I teach a seminar course for students concurrently completing their student teaching and edTPA.  The seminar is supposed to provide a forum in which to discuss, reflect on, and refine teaching practices. However, because of edTPA much of that is no longer happening. Our class time is quickly consumed by edTPA questions and concerns.

When I have asked students to share how their week went, rather than hearing about them implementing some of the new English learner (EL) strategies we recently introduced, or how they have practiced engaging with families after some of the resources we have explored, I get responses like, “I cried all weekend while trying to complete edTPA Task 2.” “I am so confused, the vocabulary in the edTPA guidebook is vague and confusing.” “I didn’t have time to plan the really interesting math lesson I wanted to implement, because of Task 2. This requirement is so unauthentic.”

Rather than supporting students with my practical expertise, I have to narrow my own curriculum to address students’ anxiety regarding edTPA and answer logistical questions regarding the requirements and expectations, much of which they are not finding helpful to their practice.

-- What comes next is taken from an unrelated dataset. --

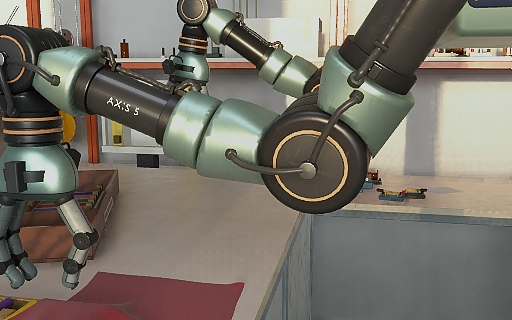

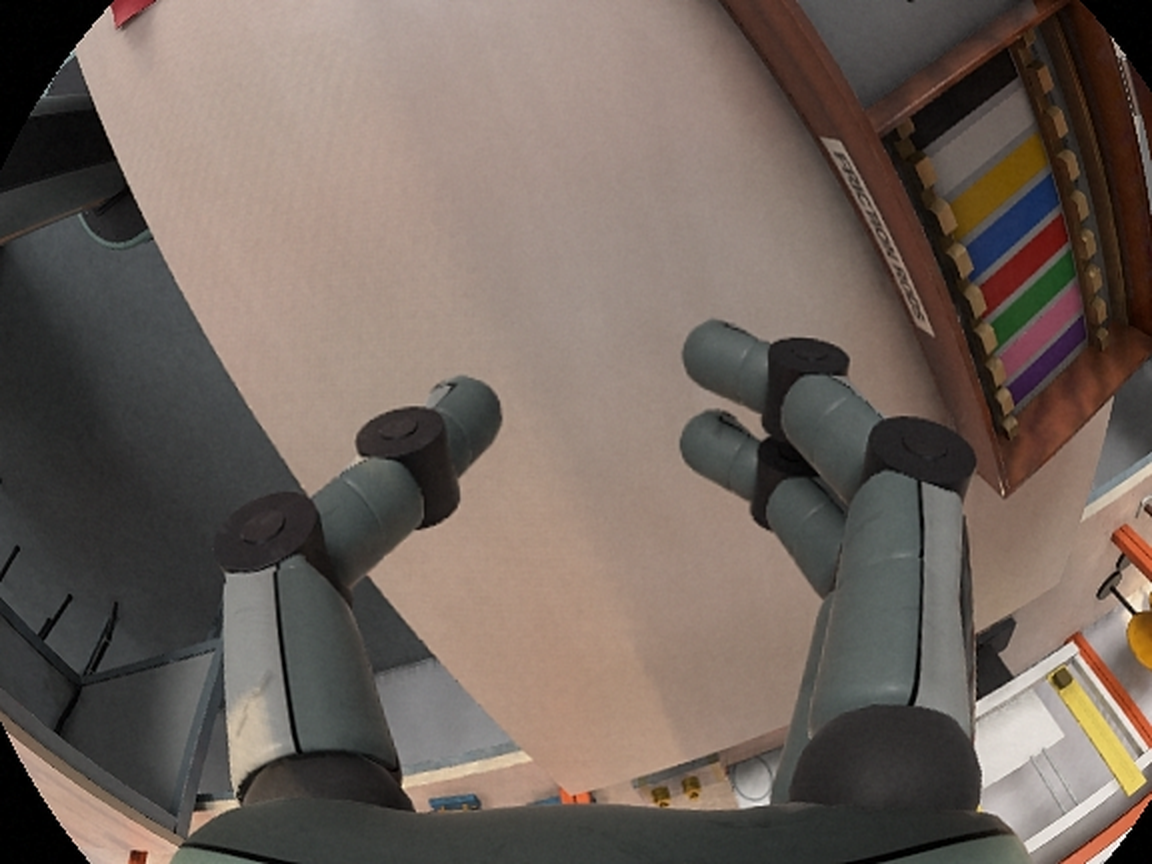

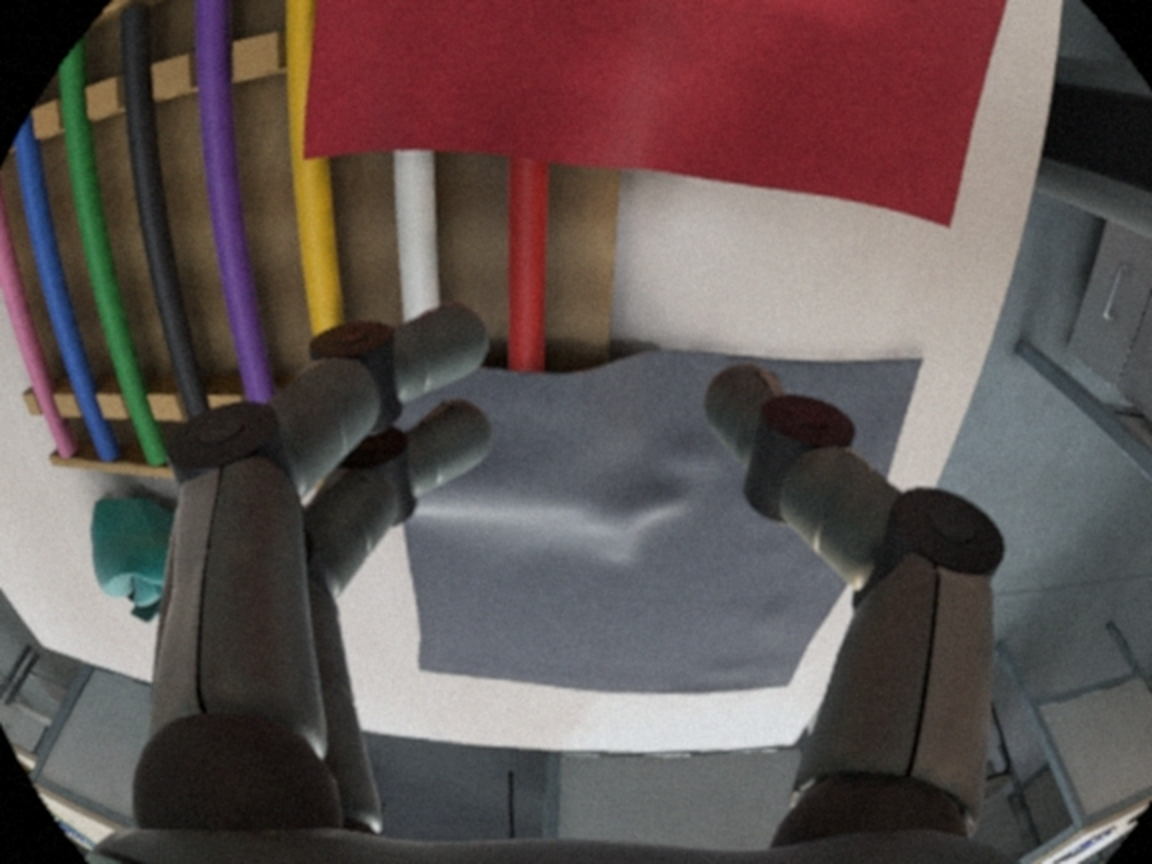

Most of my students have expressed significant concerns with edTPA, including that it is not meaningful or supportive. It does not seamlessly blend into the diverse experiences student teachers are participating in throughout Connecticut classrooms, it is not encouraging students to try new strategies to address their organic classroom issues, and it certainly is not providing ongoing expert feedback based on multiple live observations.

Instead, the edTPA creates a hyperfocus on a single, narrow measure due to its high-stakes nature. If we want quality teachers, the edTPA is not the way to get them. Rather than the time, energy, and funds necessary to support the edTPA, the state  and teacher preparation institutions can focus on pre-service and in-service differentiated training to support, and ultimately retain, Connecticut teachers who are entering or staying in the profession at a pace that will support the demand for them.

Without edTPA, I believe my colleagues and I could  better focus on attracting and supporting teachers into the shortage areas that already exacerbate the issues faced by many of our districts, especially those with high concentrations of students of color and students living in poverty. Much like an overemphasis on standardized testing has not narrowed the opportunity gap for students, neither does edTPA for rising teachers.

For these reasons, and from my professional opinion, and from the fact that edTPA is widely associated with negative outcomes in the far majority of peer-reviewed research studies, I ask the committee to eliminate the edTPA requirement for our future teachers of Connecticut.

Violet Jiménez Sims is an Assistant Clinical Professor at the University of Connecticut’s Neag School of Education.